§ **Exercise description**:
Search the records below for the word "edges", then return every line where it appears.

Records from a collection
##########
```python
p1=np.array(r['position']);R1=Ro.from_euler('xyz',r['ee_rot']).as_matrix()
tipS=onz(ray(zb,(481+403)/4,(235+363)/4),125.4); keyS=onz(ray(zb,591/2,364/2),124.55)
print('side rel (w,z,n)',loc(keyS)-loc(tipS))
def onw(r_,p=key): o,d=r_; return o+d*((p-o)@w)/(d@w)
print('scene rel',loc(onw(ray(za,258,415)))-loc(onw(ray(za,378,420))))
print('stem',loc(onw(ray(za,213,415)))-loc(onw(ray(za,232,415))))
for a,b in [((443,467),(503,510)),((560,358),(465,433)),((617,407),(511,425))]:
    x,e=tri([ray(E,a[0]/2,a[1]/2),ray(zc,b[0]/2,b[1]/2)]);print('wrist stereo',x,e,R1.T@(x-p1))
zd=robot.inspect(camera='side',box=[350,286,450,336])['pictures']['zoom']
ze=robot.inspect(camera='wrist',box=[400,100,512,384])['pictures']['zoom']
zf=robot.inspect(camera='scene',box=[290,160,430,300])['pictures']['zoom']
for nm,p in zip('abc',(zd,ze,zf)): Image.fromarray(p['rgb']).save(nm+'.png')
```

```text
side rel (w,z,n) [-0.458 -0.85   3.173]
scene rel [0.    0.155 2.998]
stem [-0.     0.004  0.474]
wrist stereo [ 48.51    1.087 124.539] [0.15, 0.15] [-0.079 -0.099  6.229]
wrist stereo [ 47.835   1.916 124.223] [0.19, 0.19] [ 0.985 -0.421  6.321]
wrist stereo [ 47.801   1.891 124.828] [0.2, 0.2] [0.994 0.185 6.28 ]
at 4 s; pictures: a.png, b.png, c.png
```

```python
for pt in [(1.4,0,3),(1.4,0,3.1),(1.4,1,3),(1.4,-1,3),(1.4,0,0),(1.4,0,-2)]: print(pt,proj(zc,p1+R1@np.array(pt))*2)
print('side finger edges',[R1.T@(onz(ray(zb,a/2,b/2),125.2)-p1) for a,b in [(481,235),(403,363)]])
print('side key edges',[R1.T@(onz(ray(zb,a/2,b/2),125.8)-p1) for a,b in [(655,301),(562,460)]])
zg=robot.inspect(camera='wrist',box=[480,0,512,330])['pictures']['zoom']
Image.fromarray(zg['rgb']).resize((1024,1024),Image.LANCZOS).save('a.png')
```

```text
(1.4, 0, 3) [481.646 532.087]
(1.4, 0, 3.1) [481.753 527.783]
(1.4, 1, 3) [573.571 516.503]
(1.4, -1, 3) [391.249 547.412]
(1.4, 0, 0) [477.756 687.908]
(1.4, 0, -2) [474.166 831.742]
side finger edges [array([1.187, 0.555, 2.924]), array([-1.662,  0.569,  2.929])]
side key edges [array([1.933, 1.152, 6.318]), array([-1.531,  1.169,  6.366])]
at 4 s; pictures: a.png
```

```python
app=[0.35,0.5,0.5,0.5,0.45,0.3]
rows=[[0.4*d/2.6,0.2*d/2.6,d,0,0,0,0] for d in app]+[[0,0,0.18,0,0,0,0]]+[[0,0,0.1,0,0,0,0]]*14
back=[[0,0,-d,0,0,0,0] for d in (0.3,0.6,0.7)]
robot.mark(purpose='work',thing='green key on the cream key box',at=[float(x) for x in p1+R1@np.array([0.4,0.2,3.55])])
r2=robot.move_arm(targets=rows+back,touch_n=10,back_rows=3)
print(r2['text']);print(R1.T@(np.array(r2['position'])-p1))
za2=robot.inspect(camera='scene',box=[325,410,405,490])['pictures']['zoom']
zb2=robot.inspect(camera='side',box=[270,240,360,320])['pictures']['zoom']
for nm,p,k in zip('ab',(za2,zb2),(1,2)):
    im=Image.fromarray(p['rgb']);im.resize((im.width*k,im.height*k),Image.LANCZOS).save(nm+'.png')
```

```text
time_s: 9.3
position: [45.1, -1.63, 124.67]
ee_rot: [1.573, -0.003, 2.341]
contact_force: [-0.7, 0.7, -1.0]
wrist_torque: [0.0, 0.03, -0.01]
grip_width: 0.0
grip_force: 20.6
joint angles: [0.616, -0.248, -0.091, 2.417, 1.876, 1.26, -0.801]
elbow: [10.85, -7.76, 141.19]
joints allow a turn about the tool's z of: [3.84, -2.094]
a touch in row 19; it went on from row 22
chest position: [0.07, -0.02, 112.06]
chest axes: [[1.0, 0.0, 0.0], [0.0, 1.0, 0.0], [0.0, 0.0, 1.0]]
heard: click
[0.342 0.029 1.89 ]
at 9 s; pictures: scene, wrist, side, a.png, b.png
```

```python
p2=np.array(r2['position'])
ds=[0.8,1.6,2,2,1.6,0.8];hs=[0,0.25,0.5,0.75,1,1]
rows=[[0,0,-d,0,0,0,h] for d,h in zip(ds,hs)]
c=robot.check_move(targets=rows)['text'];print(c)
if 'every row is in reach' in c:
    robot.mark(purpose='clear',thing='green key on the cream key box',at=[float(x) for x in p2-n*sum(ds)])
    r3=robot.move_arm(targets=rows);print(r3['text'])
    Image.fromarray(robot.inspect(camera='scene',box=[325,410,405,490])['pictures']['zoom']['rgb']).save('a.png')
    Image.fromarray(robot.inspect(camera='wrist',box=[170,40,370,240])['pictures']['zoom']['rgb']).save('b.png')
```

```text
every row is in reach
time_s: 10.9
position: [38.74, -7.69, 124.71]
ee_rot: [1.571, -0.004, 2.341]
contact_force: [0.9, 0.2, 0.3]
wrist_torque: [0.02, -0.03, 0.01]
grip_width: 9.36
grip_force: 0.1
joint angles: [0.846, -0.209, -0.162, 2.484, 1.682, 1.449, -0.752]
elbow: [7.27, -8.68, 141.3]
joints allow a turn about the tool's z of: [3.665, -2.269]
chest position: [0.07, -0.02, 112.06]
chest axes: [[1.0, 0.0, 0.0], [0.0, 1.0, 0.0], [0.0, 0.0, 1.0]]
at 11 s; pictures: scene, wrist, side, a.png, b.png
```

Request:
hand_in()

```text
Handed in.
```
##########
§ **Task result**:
print('side finger edges',[R1.T@(onz(ray(zb,a/2,b/2),125.2)-p1) for a,b in [(481,235),(403,363)]])
print('side key edges',[R1.T@(onz(ray(zb,a/2,b/2),125.8)-p1) for a,b in [(655,301),(562,460)]])
side finger edges [array([1.187, 0.555, 2.924]), array([-1.662,  0.569,  2.929])]
side key edges [array([1.933, 1.152, 6.318]), array([-1.531,  1.169,  6.366])]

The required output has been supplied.